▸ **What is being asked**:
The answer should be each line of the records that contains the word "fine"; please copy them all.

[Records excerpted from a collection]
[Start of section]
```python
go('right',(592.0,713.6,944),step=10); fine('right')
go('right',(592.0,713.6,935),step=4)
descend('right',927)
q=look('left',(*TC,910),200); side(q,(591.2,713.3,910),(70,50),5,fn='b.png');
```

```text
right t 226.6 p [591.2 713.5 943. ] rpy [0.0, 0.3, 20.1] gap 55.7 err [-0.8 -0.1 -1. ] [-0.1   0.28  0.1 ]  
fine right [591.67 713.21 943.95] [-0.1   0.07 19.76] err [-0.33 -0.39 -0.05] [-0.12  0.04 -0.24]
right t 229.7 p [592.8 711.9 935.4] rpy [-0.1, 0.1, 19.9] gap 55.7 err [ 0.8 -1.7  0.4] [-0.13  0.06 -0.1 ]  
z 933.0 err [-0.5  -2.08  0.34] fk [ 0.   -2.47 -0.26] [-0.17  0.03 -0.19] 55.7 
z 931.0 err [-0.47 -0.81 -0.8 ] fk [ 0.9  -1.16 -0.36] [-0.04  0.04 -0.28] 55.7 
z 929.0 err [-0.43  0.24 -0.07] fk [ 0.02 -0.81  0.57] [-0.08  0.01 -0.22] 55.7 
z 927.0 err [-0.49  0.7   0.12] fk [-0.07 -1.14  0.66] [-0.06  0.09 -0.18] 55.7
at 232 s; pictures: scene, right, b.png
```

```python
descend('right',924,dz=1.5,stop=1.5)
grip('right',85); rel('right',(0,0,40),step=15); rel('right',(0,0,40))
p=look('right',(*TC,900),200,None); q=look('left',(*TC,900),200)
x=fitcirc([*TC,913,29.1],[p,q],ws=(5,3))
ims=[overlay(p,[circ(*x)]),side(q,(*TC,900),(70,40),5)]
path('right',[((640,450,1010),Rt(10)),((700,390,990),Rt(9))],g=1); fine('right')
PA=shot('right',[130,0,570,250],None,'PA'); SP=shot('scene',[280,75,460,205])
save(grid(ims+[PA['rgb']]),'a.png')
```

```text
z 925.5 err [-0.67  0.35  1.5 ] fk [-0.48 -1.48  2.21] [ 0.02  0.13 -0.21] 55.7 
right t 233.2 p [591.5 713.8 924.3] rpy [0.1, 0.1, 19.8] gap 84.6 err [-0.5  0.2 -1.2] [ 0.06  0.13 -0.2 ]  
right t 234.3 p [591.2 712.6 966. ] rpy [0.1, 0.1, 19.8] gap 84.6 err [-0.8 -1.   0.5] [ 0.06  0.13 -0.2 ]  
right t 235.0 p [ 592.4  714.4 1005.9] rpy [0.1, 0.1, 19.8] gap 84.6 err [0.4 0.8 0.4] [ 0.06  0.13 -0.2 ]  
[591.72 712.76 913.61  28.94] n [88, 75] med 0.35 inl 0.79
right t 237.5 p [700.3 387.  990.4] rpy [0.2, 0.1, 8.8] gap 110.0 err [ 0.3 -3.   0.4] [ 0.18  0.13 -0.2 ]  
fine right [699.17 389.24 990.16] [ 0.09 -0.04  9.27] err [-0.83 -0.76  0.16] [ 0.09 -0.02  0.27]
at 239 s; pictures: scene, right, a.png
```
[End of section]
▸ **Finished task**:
go('right',(592.0,713.6,944),step=10); fine('right')
fine right [591.67 713.21 943.95] [-0.1   0.07 19.76] err [-0.33 -0.39 -0.05] [-0.12  0.04 -0.24]
path('right',[((640,450,1010),Rt(10)),((700,390,990),Rt(9))],g=1); fine('right')
fine right [699.17 389.24 990.16] [ 0.09 -0.04  9.27] err [-0.83 -0.76  0.16] [ 0.09 -0.02  0.27]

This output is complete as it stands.